Quand j’ai appris le 26 juin 2014 (jour exact du terme de Mademoiselle Commandante) que j’étais enceinte, je suis tombée de pas très haut, du trône fraîcheur Airwick, mais je suis tombée quand même. Je n’avais même pas souvenir d’avoir eu une relation dans le mois, et par conséquent encore moins que le plastique à bite avait fait défaut. Ca a été un choc. Evidemment, ce n’est pas fleur bleue dit comme ça car ça ne l’est pas et ça sonne bien cru car ça l’est. Soit je dis la réalité, soit je la tais. Je n’allais pas emprunter quatre chemins pour dire une vérité qui a son importance. Ne pas se souvenir d’avoir été mise en cloque, ça perturbe, style héroïne dans « Neuf mois ferme ».

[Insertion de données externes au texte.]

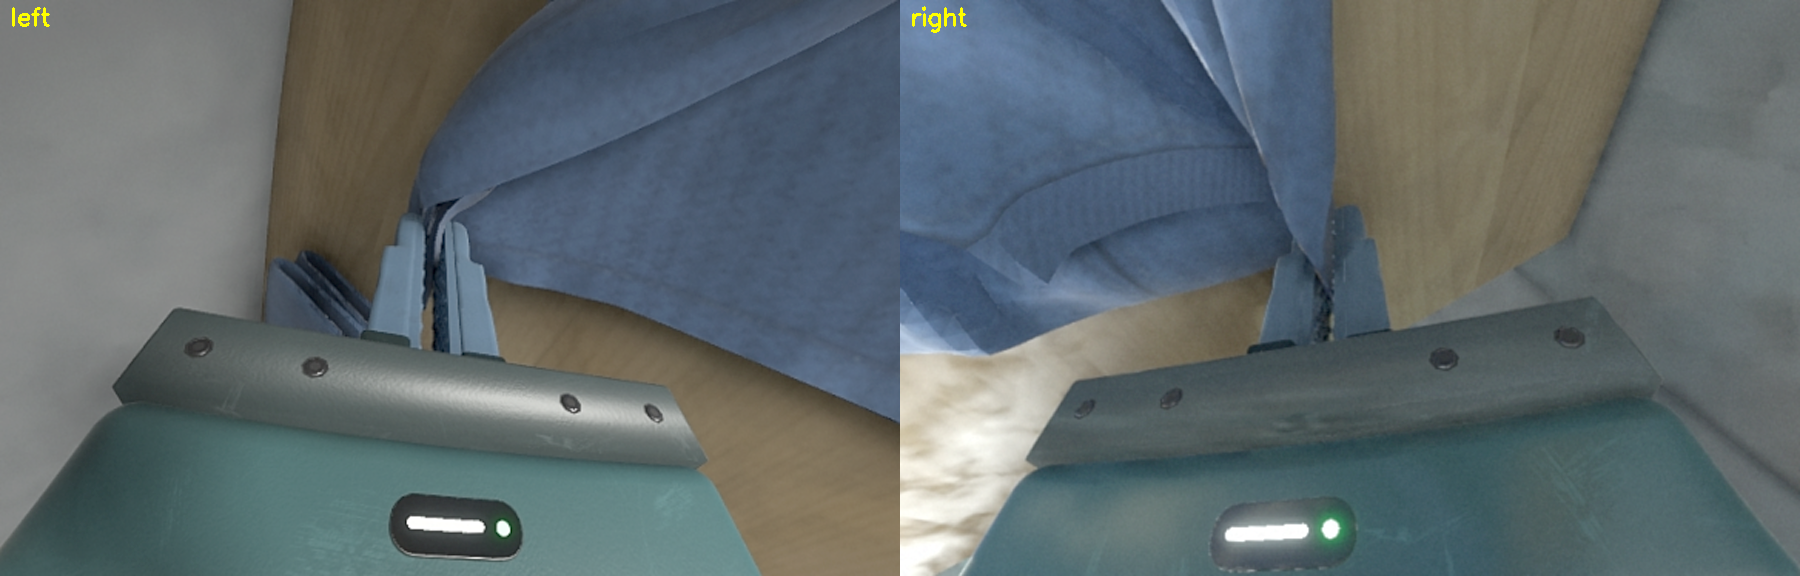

De plus, complètement décontenancée par mon âge avancé, j’ai fait des recherches Internet de toutes sortes à base des mots clefs « bébé », « quarante », « quarantaine », « grossesse », « enceinte », « vieille morue fertile ». J’avais besoin de me rassurer, de voir que je n’étais pas seule dans mon cas. C’est ce qui me décide à rédiger cet article. J’aimerais bien à mon tour faire part de mon expérience.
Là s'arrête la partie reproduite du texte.